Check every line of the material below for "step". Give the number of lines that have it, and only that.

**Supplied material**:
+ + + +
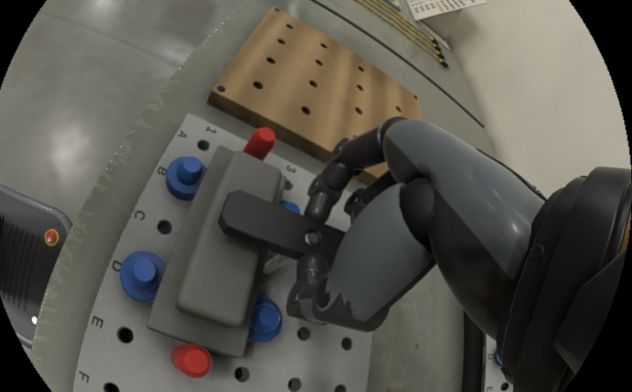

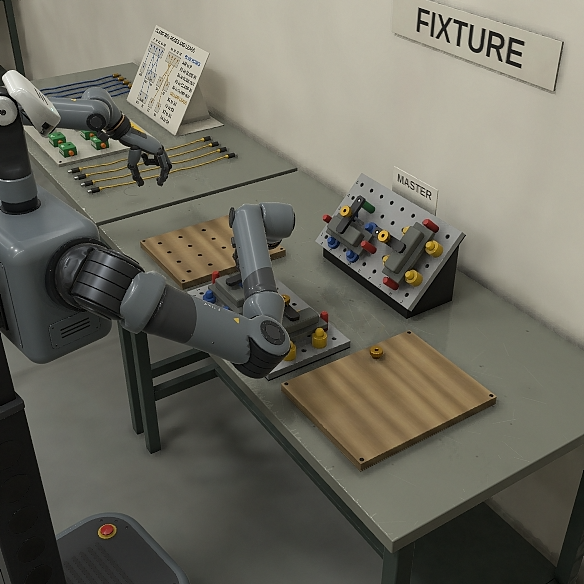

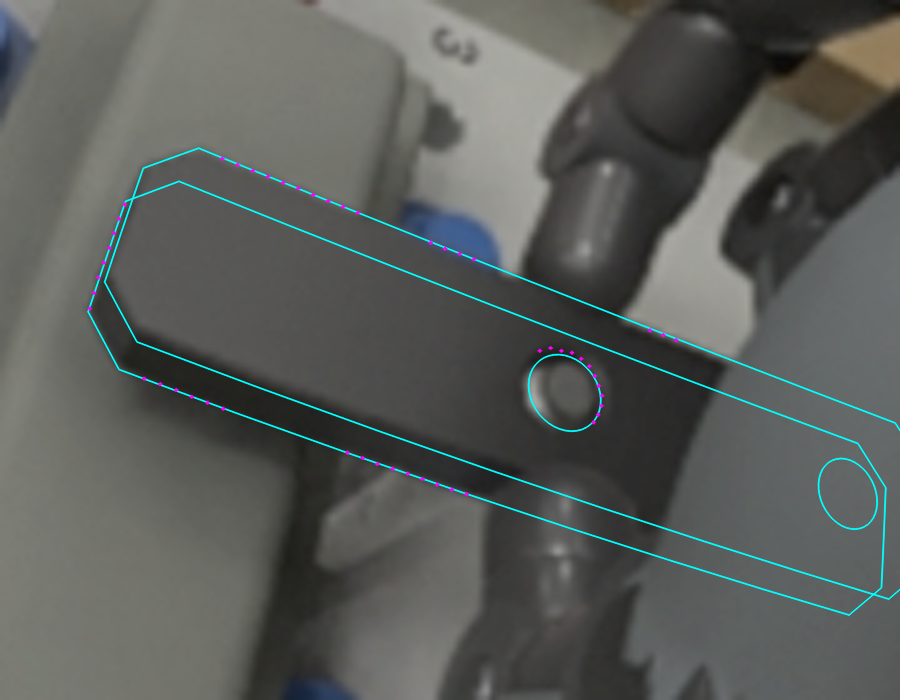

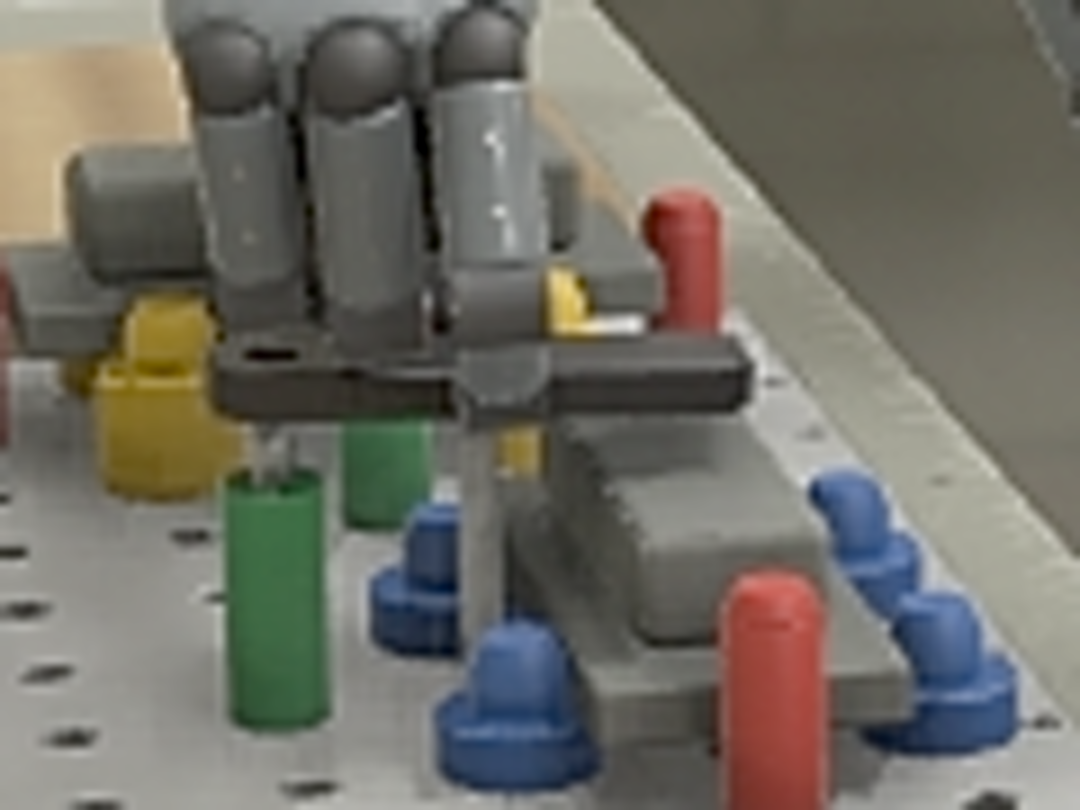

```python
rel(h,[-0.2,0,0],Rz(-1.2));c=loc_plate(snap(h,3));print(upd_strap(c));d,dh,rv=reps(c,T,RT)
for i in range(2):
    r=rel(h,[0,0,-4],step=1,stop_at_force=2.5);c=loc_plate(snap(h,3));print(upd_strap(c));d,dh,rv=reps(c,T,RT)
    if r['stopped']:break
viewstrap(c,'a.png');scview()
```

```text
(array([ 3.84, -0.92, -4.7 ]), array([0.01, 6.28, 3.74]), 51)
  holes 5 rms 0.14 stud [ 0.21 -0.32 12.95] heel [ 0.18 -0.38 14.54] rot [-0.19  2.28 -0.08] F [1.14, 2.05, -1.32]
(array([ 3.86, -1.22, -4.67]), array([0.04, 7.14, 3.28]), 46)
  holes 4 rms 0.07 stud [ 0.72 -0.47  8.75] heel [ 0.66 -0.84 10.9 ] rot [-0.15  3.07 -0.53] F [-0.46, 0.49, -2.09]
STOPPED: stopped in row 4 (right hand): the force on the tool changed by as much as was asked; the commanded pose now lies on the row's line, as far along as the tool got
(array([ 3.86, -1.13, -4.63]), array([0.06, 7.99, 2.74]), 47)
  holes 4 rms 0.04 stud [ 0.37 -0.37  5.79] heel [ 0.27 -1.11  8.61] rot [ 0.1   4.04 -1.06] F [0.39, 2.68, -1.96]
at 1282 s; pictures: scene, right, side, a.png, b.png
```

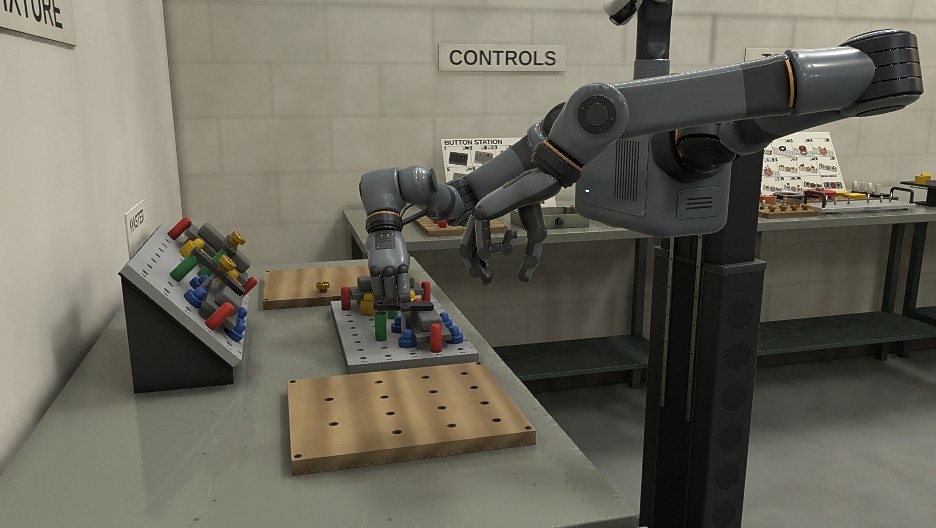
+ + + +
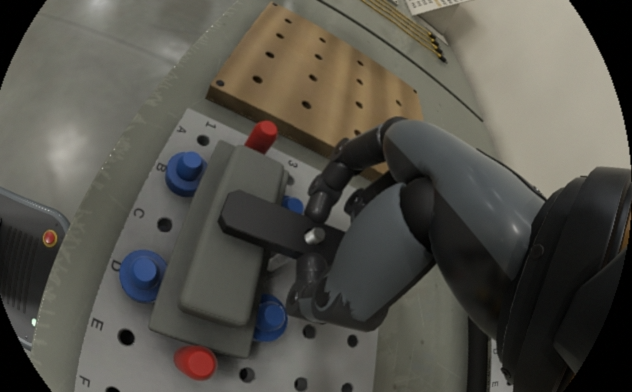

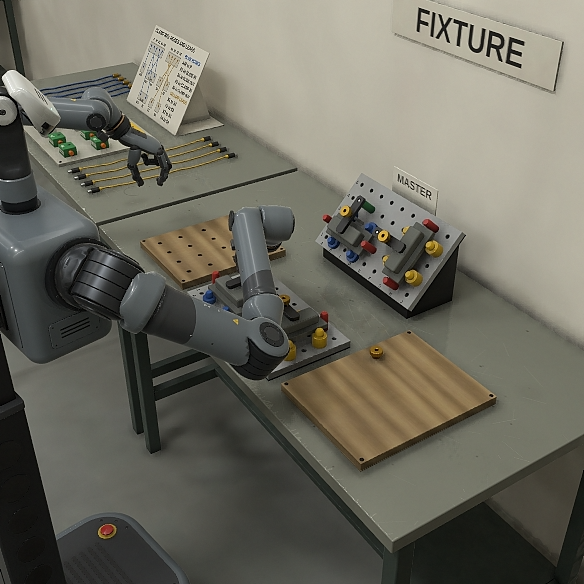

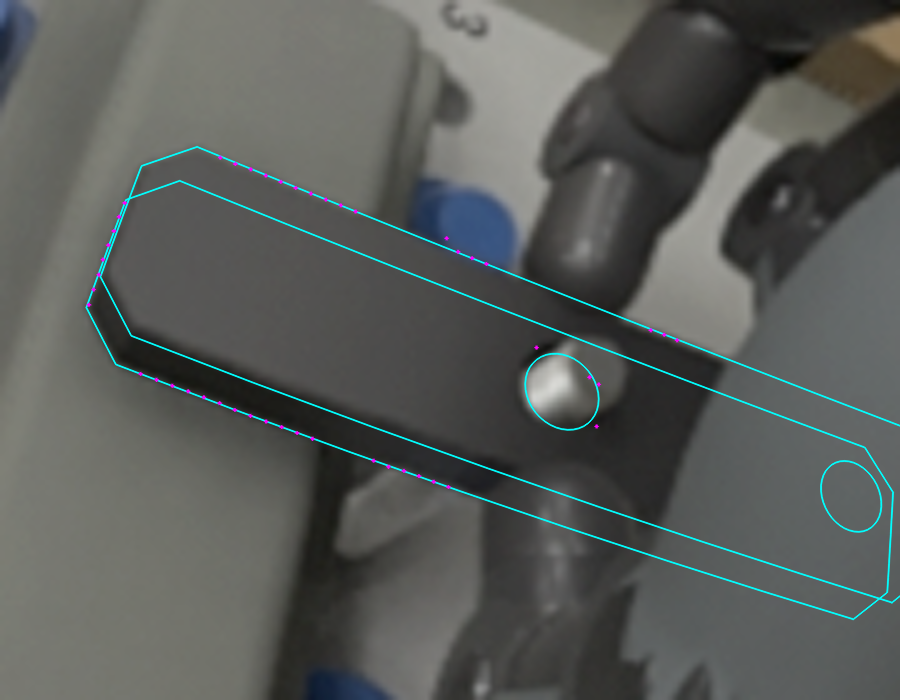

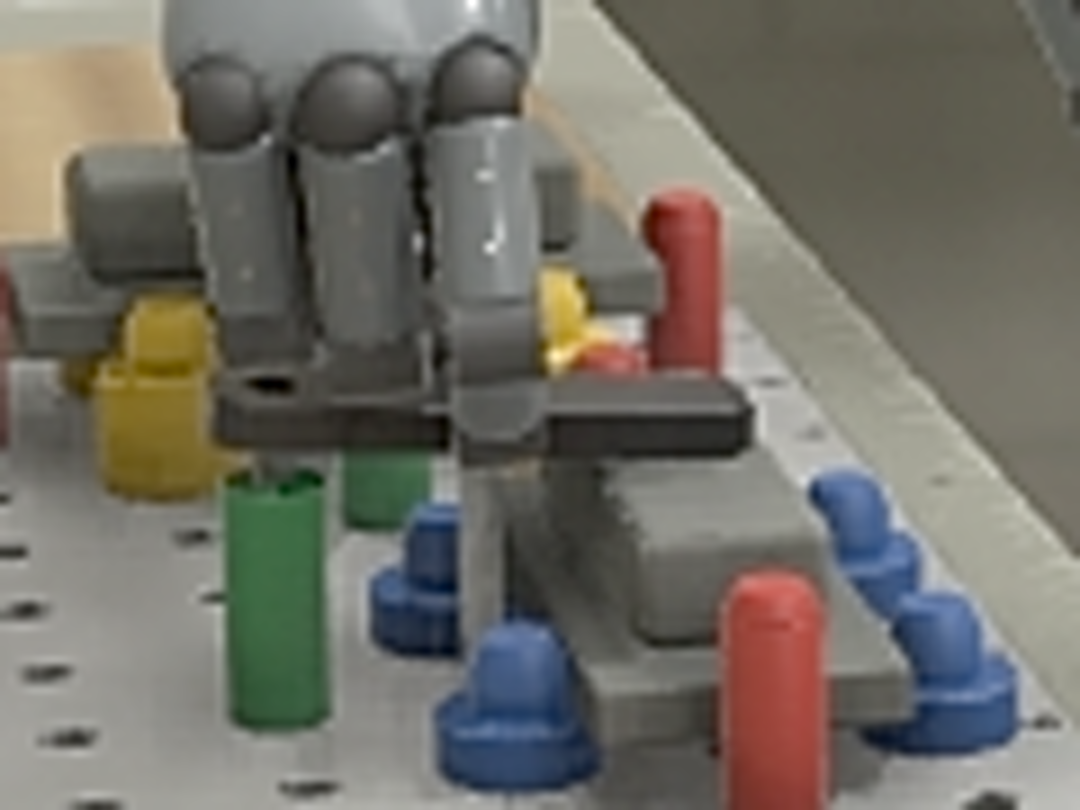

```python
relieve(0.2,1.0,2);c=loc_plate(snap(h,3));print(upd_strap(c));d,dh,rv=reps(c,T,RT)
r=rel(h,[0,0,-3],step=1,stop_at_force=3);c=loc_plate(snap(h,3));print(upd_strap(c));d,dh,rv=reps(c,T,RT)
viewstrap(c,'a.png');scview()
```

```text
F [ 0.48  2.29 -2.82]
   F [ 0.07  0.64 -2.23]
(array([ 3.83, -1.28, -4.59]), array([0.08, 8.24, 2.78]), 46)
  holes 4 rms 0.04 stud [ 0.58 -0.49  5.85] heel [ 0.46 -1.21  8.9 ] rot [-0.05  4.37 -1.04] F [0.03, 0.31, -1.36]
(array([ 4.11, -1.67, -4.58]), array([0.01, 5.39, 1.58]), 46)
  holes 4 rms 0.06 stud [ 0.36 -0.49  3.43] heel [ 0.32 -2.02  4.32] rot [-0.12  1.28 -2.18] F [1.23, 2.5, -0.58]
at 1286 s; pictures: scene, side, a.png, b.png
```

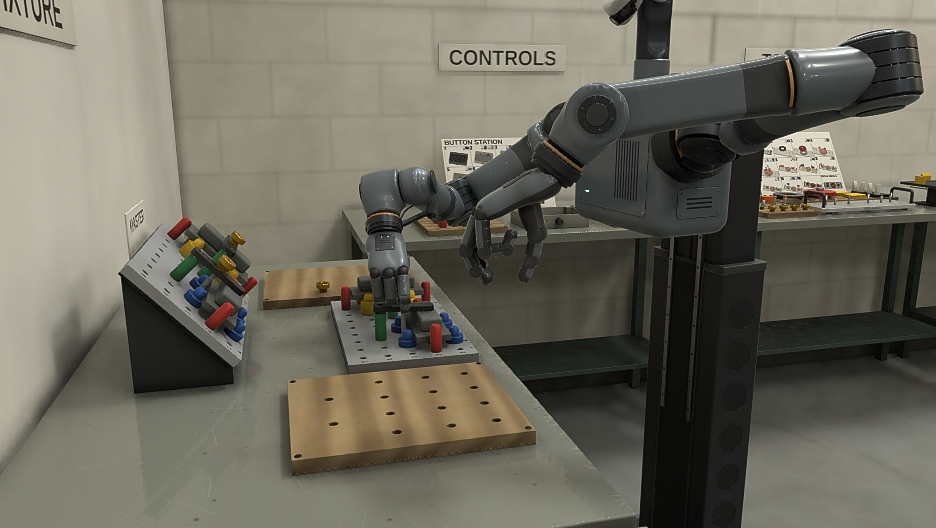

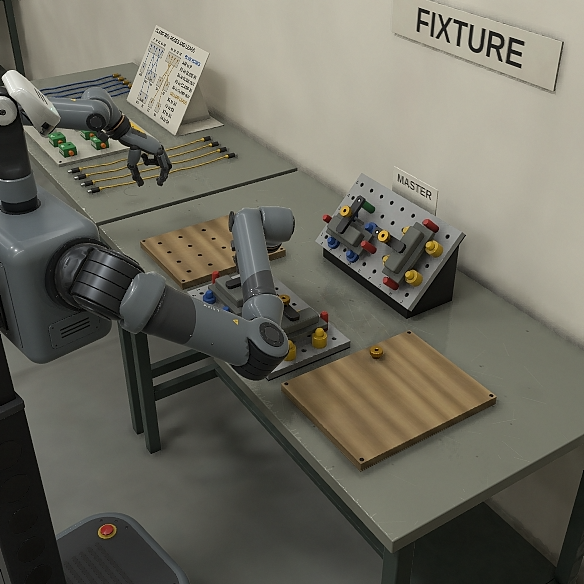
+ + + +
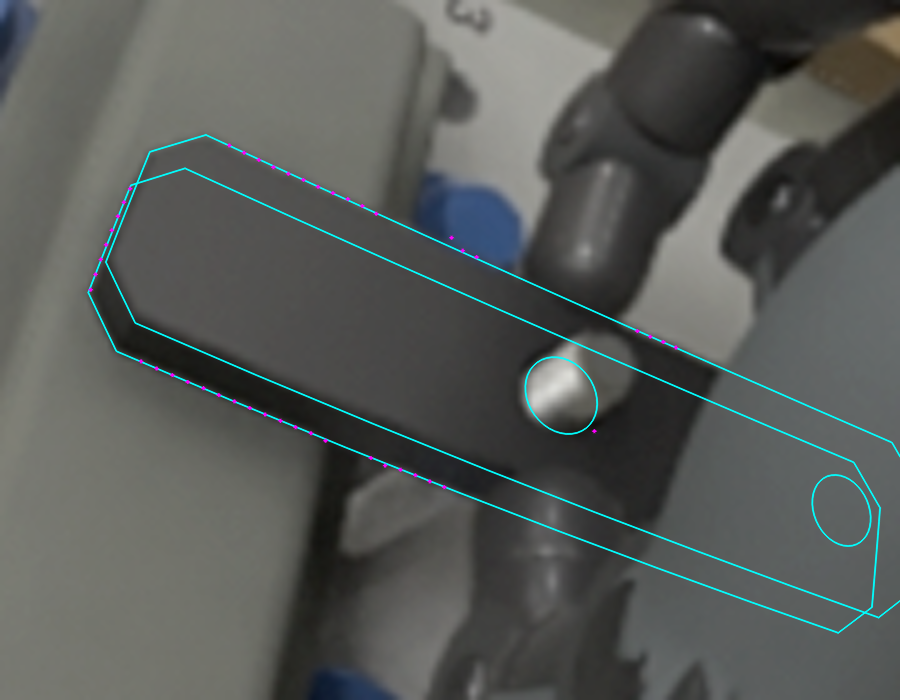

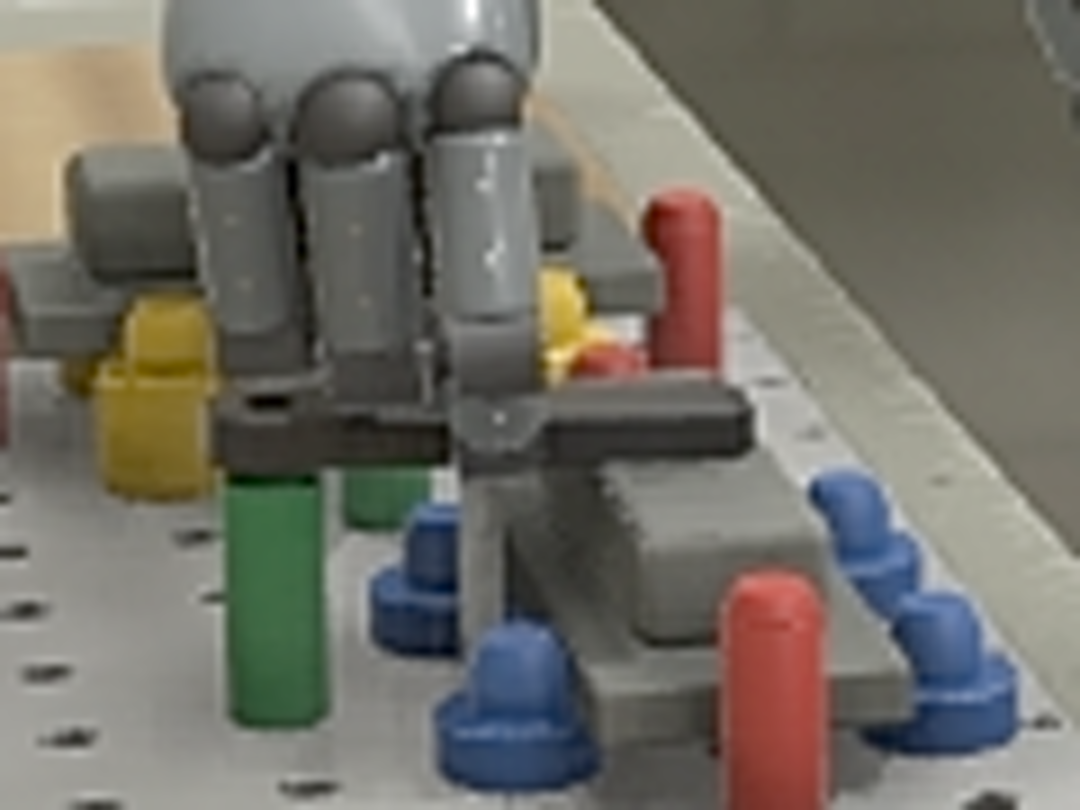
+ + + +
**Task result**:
2